CKRY-FM
- Calgary, Alberta; Canada;
- Broadcast area: Calgary Metropolitan Region
- Frequency: 105.1 MHz (HD Radio)
- Branding: Country 105

Programming
- Format: Country
- Subchannels: HD2: CHQR simulcast News/talk/sports
- Affiliations: Premiere Networks

Ownership
- Owner: Corus Entertainment; (Corus Radio Company);
- Sister stations: CHQR, CFGQ-FM, CICT-DT, CISA-DT

History
- First air date: July 9, 1982
- Call sign meaning: Either "Calgary" or "country"

Technical information
- Class: C
- ERP: 100,000 watts
- HAAT: 298.5 metres (979 ft)
- Transmitter coordinates: 51°03′00″N 114°04′30″W﻿ / ﻿51.050°N 114.075°W
- Repeater: CKRY-FM-2 93.3 Banff

Links
- Website: country105.com

= CKRY-FM =

Radio station in Calgary

CKRY-FM is a Canadian radio station that broadcasts a country format at 105.1 FM in Calgary, Alberta. The station uses its on-air brand name Country 105. The station is owned by Corus Entertainment, which also owns sister stations CHQR, CFGQ-FM, CICT-DT, and CISA-DT. CKRY's studios are located on 17th Ave SW near Westbrook Mall, while its transmitter is located at 85th Street Southwest and Old Banff Coach Road in western Calgary.

As of Winter 2020, CKRY is the 5th-most-listened-to radio station in the Calgary market according to a PPM data report released by Numeris. Country 105 has been awarded Station of the Year several times, most recently in 2019.

Country 105 logo prior to 2013

A transmitter located in Banff, Alberta, rebroadcasts the station at 93.3 FM.
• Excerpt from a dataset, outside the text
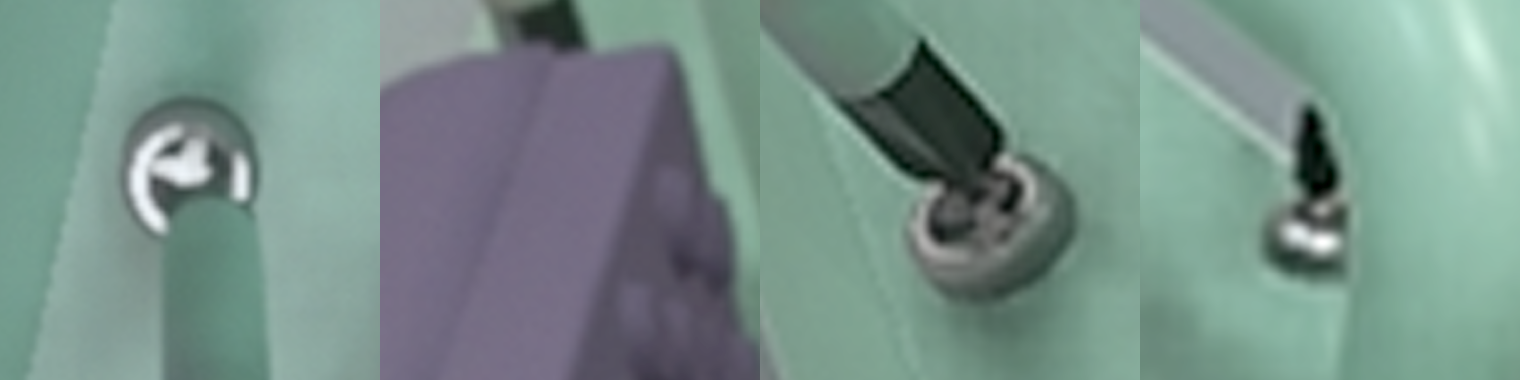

In December 2015, CKRY launched HD Radio services, becoming the first station in Alberta to do so. Their HD2 sub-channel airs a simulcast of sister station CHQR. On April 1. 2016, Corus acquired Shaw Media, giving CKRY two TV stations (CISA and CICT) for additional sister networks. CKRY is simulcast across Canada on Bell Satellite TV satellite channel 968.